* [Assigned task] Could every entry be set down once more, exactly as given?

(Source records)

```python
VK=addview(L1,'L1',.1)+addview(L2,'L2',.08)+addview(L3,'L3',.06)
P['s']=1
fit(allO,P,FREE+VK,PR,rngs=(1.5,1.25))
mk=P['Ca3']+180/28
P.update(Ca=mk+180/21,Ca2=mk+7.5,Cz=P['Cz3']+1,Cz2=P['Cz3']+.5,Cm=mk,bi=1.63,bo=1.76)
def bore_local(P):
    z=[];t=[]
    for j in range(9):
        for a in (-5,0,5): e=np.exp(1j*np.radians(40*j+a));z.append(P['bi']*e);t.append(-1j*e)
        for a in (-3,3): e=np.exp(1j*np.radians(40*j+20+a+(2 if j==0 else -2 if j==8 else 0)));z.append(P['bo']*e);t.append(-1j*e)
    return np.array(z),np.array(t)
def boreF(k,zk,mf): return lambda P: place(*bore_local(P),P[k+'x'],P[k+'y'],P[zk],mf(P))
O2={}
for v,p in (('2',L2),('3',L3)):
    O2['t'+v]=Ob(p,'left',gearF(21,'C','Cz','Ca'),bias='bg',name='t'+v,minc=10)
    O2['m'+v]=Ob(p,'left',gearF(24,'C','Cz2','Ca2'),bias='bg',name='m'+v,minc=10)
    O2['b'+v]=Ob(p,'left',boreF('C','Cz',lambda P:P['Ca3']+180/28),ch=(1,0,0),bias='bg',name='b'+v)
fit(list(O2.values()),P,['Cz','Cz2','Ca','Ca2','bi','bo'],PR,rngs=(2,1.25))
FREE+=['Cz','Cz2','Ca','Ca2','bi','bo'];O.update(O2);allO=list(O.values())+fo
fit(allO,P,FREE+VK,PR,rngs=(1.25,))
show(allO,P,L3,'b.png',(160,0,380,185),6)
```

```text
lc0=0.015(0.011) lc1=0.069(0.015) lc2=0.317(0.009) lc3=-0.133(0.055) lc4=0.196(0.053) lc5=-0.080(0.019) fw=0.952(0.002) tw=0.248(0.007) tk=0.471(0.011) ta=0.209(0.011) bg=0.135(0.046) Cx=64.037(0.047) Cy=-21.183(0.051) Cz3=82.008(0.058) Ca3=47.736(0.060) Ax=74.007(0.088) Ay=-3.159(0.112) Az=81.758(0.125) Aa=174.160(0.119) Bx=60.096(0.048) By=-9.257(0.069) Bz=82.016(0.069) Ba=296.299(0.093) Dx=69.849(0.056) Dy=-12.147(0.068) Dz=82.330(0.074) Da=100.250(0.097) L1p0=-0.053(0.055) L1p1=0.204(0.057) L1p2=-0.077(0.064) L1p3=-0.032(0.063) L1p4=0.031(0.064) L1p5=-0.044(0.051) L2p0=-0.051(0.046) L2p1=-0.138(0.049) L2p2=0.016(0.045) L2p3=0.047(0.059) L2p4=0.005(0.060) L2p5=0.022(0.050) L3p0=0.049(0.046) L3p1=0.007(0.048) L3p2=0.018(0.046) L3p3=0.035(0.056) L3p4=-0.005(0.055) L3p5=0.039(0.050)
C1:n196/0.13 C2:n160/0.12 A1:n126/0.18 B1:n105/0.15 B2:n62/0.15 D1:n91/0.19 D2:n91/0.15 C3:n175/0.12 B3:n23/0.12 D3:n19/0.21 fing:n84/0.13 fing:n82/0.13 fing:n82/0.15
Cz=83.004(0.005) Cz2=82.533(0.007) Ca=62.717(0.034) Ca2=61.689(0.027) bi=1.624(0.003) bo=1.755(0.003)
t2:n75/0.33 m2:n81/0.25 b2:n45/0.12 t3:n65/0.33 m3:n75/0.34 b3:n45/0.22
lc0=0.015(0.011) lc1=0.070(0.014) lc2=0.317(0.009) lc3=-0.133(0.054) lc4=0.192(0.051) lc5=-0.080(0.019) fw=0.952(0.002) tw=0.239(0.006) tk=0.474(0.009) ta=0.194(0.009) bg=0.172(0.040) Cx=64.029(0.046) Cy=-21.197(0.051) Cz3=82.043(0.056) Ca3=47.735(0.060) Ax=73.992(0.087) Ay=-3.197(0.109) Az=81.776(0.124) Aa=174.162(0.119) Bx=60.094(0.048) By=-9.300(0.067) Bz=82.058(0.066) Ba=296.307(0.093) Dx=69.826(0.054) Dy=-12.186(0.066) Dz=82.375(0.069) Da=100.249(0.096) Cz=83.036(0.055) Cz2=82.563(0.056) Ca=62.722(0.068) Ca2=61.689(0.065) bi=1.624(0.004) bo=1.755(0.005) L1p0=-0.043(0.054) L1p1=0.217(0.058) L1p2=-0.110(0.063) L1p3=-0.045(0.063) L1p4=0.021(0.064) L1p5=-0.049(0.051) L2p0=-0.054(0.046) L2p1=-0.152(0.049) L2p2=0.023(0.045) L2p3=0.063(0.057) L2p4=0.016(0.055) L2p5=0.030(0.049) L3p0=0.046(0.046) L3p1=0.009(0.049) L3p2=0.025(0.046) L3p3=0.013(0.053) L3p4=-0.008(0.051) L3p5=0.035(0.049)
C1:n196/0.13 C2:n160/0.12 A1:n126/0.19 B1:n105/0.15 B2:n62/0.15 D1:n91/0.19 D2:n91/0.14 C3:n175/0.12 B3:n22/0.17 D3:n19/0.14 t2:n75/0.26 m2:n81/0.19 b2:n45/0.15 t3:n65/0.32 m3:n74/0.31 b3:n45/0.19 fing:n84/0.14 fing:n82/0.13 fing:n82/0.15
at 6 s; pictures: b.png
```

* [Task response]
```python
VK=addview(L1,'L1',.1)+addview(L2,'L2',.08)+addview(L3,'L3',.06)
P['s']=1
fit(allO,P,FREE+VK,PR,rngs=(1.5,1.25))
mk=P['Ca3']+180/28
P.update(Ca=mk+180/21,Ca2=mk+7.5,Cz=P['Cz3']+1,Cz2=P['Cz3']+.5,Cm=mk,bi=1.63,bo=1.76)
def bore_local(P):
    z=[];t=[]
    for j in range(9):
        for a in (-5,0,5): e=np.exp(1j*np.radians(40*j+a));z.append(P['bi']*e);t.append(-1j*e)
        for a in (-3,3): e=np.exp(1j*np.radians(40*j+20+a+(2 if j==0 else -2 if j==8 else 0)));z.append(P['bo']*e);t.append(-1j*e)
    return np.array(z),np.array(t)
def boreF(k,zk,mf): return lambda P: place(*bore_local(P),P[k+'x'],P[k+'y'],P[zk],mf(P))
O2={}
for v,p in (('2',L2),('3',L3)):
    O2['t'+v]=Ob(p,'left',gearF(21,'C','Cz','Ca'),bias='bg',name='t'+v,minc=10)
    O2['m'+v]=Ob(p,'left',gearF(24,'C','Cz2','Ca2'),bias='bg',name='m'+v,minc=10)
    O2['b'+v]=Ob(p,'left',boreF('C','Cz',lambda P:P['Ca3']+180/28),ch=(1,0,0),bias='bg',name='b'+v)
fit(list(O2.values()),P,['Cz','Cz2','Ca','Ca2','bi','bo'],PR,rngs=(2,1.25))
FREE+=['Cz','Cz2','Ca','Ca2','bi','bo'];O.update(O2);allO=list(O.values())+fo
fit(allO,P,FREE+VK,PR,rngs=(1.25,))
show(allO,P,L3,'b.png',(160,0,380,185),6)
```

```text
lc0=0.015(0.011) lc1=0.069(0.015) lc2=0.317(0.009) lc3=-0.133(0.055) lc4=0.196(0.053) lc5=-0.080(0.019) fw=0.952(0.002) tw=0.248(0.007) tk=0.471(0.011) ta=0.209(0.011) bg=0.135(0.046) Cx=64.037(0.047) Cy=-21.183(0.051) Cz3=82.008(0.058) Ca3=47.736(0.060) Ax=74.007(0.088) Ay=-3.159(0.112) Az=81.758(0.125) Aa=174.160(0.119) Bx=60.096(0.048) By=-9.257(0.069) Bz=82.016(0.069) Ba=296.299(0.093) Dx=69.849(0.056) Dy=-12.147(0.068) Dz=82.330(0.074) Da=100.250(0.097) L1p0=-0.053(0.055) L1p1=0.204(0.057) L1p2=-0.077(0.064) L1p3=-0.032(0.063) L1p4=0.031(0.064) L1p5=-0.044(0.051) L2p0=-0.051(0.046) L2p1=-0.138(0.049) L2p2=0.016(0.045) L2p3=0.047(0.059) L2p4=0.005(0.060) L2p5=0.022(0.050) L3p0=0.049(0.046) L3p1=0.007(0.048) L3p2=0.018(0.046) L3p3=0.035(0.056) L3p4=-0.005(0.055) L3p5=0.039(0.050)
C1:n196/0.13 C2:n160/0.12 A1:n126/0.18 B1:n105/0.15 B2:n62/0.15 D1:n91/0.19 D2:n91/0.15 C3:n175/0.12 B3:n23/0.12 D3:n19/0.21 fing:n84/0.13 fing:n82/0.13 fing:n82/0.15
Cz=83.004(0.005) Cz2=82.533(0.007) Ca=62.717(0.034) Ca2=61.689(0.027) bi=1.624(0.003) bo=1.755(0.003)
t2:n75/0.33 m2:n81/0.25 b2:n45/0.12 t3:n65/0.33 m3:n75/0.34 b3:n45/0.22
lc0=0.015(0.011) lc1=0.070(0.014) lc2=0.317(0.009) lc3=-0.133(0.054) lc4=0.192(0.051) lc5=-0.080(0.019) fw=0.952(0.002) tw=0.239(0.006) tk=0.474(0.009) ta=0.194(0.009) bg=0.172(0.040) Cx=64.029(0.046) Cy=-21.197(0.051) Cz3=82.043(0.056) Ca3=47.735(0.060) Ax=73.992(0.087) Ay=-3.197(0.109) Az=81.776(0.124) Aa=174.162(0.119) Bx=60.094(0.048) By=-9.300(0.067) Bz=82.058(0.066) Ba=296.307(0.093) Dx=69.826(0.054) Dy=-12.186(0.066) Dz=82.375(0.069) Da=100.249(0.096) Cz=83.036(0.055) Cz2=82.563(0.056) Ca=62.722(0.068) Ca2=61.689(0.065) bi=1.624(0.004) bo=1.755(0.005) L1p0=-0.043(0.054) L1p1=0.217(0.058) L1p2=-0.110(0.063) L1p3=-0.045(0.063) L1p4=0.021(0.064) L1p5=-0.049(0.051) L2p0=-0.054(0.046) L2p1=-0.152(0.049) L2p2=0.023(0.045) L2p3=0.063(0.057) L2p4=0.016(0.055) L2p5=0.030(0.049) L3p0=0.046(0.046) L3p1=0.009(0.049) L3p2=0.025(0.046) L3p3=0.013(0.053) L3p4=-0.008(0.051) L3p5=0.035(0.049)
C1:n196/0.13 C2:n160/0.12 A1:n126/0.19 B1:n105/0.15 B2:n62/0.15 D1:n91/0.19 D2:n91/0.14 C3:n175/0.12 B3:n22/0.17 D3:n19/0.14 t2:n75/0.26 m2:n81/0.19 b2:n45/0.15 t3:n65/0.32 m3:n74/0.31 b3:n45/0.19 fing:n84/0.14 fing:n82/0.13 fing:n82/0.15
at 6 s; pictures: b.png
```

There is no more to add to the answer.